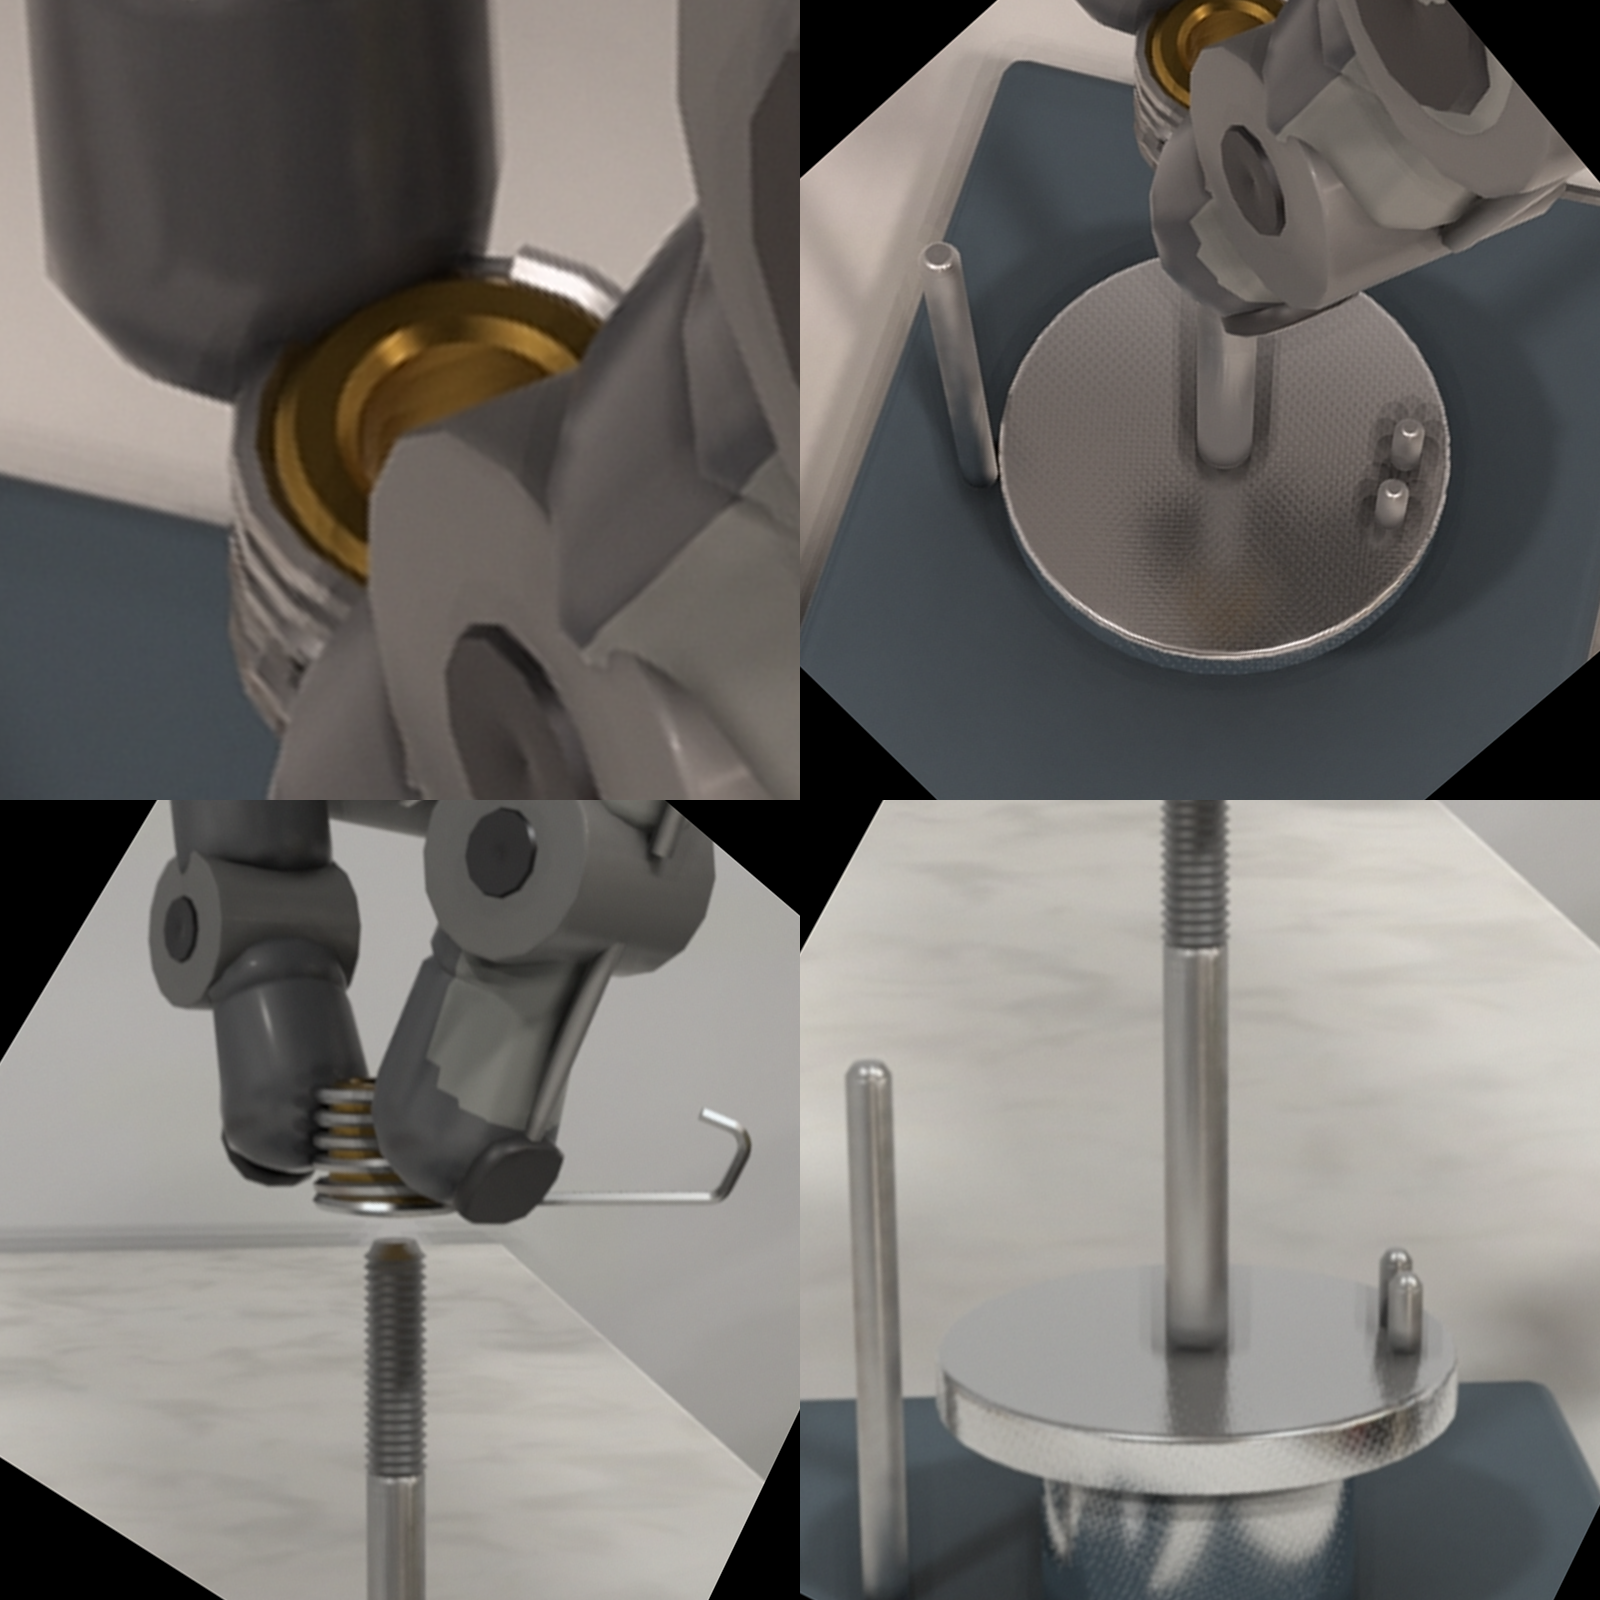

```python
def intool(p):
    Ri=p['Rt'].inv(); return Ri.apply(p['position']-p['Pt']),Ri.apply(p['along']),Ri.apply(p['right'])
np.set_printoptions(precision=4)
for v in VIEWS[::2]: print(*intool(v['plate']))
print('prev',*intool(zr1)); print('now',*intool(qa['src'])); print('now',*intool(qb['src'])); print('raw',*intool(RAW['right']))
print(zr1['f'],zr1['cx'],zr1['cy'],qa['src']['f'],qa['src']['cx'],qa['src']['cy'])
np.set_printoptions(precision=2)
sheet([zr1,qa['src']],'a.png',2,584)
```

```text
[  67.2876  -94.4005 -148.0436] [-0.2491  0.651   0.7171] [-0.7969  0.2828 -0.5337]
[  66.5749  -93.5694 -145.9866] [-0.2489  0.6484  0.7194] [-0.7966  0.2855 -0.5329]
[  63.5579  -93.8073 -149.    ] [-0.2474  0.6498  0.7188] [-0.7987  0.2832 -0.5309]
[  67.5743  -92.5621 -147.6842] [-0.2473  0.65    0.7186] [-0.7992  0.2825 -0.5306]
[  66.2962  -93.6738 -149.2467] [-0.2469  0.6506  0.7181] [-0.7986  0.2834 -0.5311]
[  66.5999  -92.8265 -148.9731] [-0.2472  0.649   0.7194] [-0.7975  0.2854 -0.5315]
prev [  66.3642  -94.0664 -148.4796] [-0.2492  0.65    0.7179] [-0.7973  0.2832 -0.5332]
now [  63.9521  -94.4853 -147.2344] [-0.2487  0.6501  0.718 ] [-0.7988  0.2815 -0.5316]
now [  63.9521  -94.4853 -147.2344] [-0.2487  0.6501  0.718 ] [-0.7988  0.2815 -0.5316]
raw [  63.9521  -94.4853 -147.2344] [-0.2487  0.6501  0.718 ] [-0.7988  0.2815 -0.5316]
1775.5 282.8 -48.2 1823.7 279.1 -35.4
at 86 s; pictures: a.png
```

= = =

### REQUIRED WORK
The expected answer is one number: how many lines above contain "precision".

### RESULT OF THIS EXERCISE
2